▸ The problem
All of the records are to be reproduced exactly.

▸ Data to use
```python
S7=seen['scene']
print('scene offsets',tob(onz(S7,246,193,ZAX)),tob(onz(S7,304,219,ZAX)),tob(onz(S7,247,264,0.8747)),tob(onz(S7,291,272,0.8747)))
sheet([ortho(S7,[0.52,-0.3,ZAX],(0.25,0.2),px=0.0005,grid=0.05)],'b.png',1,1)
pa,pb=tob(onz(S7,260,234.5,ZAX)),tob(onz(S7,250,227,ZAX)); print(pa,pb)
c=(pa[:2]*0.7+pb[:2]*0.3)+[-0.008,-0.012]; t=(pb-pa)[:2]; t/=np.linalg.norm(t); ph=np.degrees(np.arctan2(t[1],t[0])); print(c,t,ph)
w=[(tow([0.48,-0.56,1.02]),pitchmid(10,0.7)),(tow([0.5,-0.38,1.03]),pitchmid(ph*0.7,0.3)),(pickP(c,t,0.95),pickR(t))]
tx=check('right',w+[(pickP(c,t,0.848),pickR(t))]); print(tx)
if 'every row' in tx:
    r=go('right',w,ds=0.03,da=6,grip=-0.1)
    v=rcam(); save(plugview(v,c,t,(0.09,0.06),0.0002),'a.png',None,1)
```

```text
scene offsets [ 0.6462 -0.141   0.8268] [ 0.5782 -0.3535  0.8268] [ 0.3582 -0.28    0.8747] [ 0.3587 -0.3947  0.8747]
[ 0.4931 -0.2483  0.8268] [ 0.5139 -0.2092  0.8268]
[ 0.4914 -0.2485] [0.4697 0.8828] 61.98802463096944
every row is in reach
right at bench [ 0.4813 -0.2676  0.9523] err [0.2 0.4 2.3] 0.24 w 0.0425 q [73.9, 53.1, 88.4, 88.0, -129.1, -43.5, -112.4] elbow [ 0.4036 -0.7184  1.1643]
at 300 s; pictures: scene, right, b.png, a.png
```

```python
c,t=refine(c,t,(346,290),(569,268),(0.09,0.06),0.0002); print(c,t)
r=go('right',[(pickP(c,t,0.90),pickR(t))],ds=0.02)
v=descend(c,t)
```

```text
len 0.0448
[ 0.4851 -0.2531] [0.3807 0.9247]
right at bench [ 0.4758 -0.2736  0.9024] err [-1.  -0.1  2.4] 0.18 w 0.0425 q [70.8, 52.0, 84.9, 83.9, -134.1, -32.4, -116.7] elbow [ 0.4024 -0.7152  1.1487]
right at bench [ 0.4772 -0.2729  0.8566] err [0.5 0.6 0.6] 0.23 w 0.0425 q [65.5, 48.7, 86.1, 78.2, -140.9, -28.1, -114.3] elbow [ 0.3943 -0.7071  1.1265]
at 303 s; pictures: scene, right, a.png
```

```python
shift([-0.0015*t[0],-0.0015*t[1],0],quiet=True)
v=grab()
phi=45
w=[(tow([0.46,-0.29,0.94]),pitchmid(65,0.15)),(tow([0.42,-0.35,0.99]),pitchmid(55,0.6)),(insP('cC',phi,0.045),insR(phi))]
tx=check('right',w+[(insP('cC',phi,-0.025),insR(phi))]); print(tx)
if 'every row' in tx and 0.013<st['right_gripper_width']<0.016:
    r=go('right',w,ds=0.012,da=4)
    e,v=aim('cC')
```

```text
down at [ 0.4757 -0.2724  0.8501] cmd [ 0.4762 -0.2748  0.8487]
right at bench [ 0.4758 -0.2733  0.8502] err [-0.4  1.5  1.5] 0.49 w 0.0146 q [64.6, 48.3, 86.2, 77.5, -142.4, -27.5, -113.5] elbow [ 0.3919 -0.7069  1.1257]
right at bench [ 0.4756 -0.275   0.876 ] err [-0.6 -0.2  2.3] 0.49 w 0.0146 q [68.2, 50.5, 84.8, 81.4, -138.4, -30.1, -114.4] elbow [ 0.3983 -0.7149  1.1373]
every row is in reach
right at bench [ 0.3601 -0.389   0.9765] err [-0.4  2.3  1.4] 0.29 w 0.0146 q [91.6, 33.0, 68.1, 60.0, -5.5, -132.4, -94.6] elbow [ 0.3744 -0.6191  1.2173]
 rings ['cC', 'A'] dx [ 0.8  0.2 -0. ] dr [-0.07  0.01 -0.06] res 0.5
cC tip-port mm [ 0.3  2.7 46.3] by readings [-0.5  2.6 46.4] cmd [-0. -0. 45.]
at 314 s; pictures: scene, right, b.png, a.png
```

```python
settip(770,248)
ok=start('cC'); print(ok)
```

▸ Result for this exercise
```python
S7=seen['scene']
print('scene offsets',tob(onz(S7,246,193,ZAX)),tob(onz(S7,304,219,ZAX)),tob(onz(S7,247,264,0.8747)),tob(onz(S7,291,272,0.8747)))
sheet([ortho(S7,[0.52,-0.3,ZAX],(0.25,0.2),px=0.0005,grid=0.05)],'b.png',1,1)
pa,pb=tob(onz(S7,260,234.5,ZAX)),tob(onz(S7,250,227,ZAX)); print(pa,pb)
c=(pa[:2]*0.7+pb[:2]*0.3)+[-0.008,-0.012]; t=(pb-pa)[:2]; t/=np.linalg.norm(t); ph=np.degrees(np.arctan2(t[1],t[0])); print(c,t,ph)
w=[(tow([0.48,-0.56,1.02]),pitchmid(10,0.7)),(tow([0.5,-0.38,1.03]),pitchmid(ph*0.7,0.3)),(pickP(c,t,0.95),pickR(t))]
tx=check('right',w+[(pickP(c,t,0.848),pickR(t))]); print(tx)
if 'every row' in tx:
    r=go('right',w,ds=0.03,da=6,grip=-0.1)
    v=rcam(); save(plugview(v,c,t,(0.09,0.06),0.0002),'a.png',None,1)
```

```text
scene offsets [ 0.6462 -0.141   0.8268] [ 0.5782 -0.3535  0.8268] [ 0.3582 -0.28    0.8747] [ 0.3587 -0.3947  0.8747]
[ 0.4931 -0.2483  0.8268] [ 0.5139 -0.2092  0.8268]
[ 0.4914 -0.2485] [0.4697 0.8828] 61.98802463096944
every row is in reach
right at bench [ 0.4813 -0.2676  0.9523] err [0.2 0.4 2.3] 0.24 w 0.0425 q [73.9, 53.1, 88.4, 88.0, -129.1, -43.5, -112.4] elbow [ 0.4036 -0.7184  1.1643]
at 300 s; pictures: scene, right, b.png, a.png
```

```python
c,t=refine(c,t,(346,290),(569,268),(0.09,0.06),0.0002); print(c,t)
r=go('right',[(pickP(c,t,0.90),pickR(t))],ds=0.02)
v=descend(c,t)
```

```text
len 0.0448
[ 0.4851 -0.2531] [0.3807 0.9247]
right at bench [ 0.4758 -0.2736  0.9024] err [-1.  -0.1  2.4] 0.18 w 0.0425 q [70.8, 52.0, 84.9, 83.9, -134.1, -32.4, -116.7] elbow [ 0.4024 -0.7152  1.1487]
right at bench [ 0.4772 -0.2729  0.8566] err [0.5 0.6 0.6] 0.23 w 0.0425 q [65.5, 48.7, 86.1, 78.2, -140.9, -28.1, -114.3] elbow [ 0.3943 -0.7071  1.1265]
at 303 s; pictures: scene, right, a.png
```

```python
shift([-0.0015*t[0],-0.0015*t[1],0],quiet=True)
v=grab()
phi=45
w=[(tow([0.46,-0.29,0.94]),pitchmid(65,0.15)),(tow([0.42,-0.35,0.99]),pitchmid(55,0.6)),(insP('cC',phi,0.045),insR(phi))]
tx=check('right',w+[(insP('cC',phi,-0.025),insR(phi))]); print(tx)
if 'every row' in tx and 0.013<st['right_gripper_width']<0.016:
    r=go('right',w,ds=0.012,da=4)
    e,v=aim('cC')
```

```text
down at [ 0.4757 -0.2724  0.8501] cmd [ 0.4762 -0.2748  0.8487]
right at bench [ 0.4758 -0.2733  0.8502] err [-0.4  1.5  1.5] 0.49 w 0.0146 q [64.6, 48.3, 86.2, 77.5, -142.4, -27.5, -113.5] elbow [ 0.3919 -0.7069  1.1257]
right at bench [ 0.4756 -0.275   0.876 ] err [-0.6 -0.2  2.3] 0.49 w 0.0146 q [68.2, 50.5, 84.8, 81.4, -138.4, -30.1, -114.4] elbow [ 0.3983 -0.7149  1.1373]
every row is in reach
right at bench [ 0.3601 -0.389   0.9765] err [-0.4  2.3  1.4] 0.29 w 0.0146 q [91.6, 33.0, 68.1, 60.0, -5.5, -132.4, -94.6] elbow [ 0.3744 -0.6191  1.2173]
 rings ['cC', 'A'] dx [ 0.8  0.2 -0. ] dr [-0.07  0.01 -0.06] res 0.5
cC tip-port mm [ 0.3  2.7 46.3] by readings [-0.5  2.6 46.4] cmd [-0. -0. 45.]
at 314 s; pictures: scene, right, b.png, a.png
```

```python
settip(770,248)
ok=start('cC'); print(ok)
```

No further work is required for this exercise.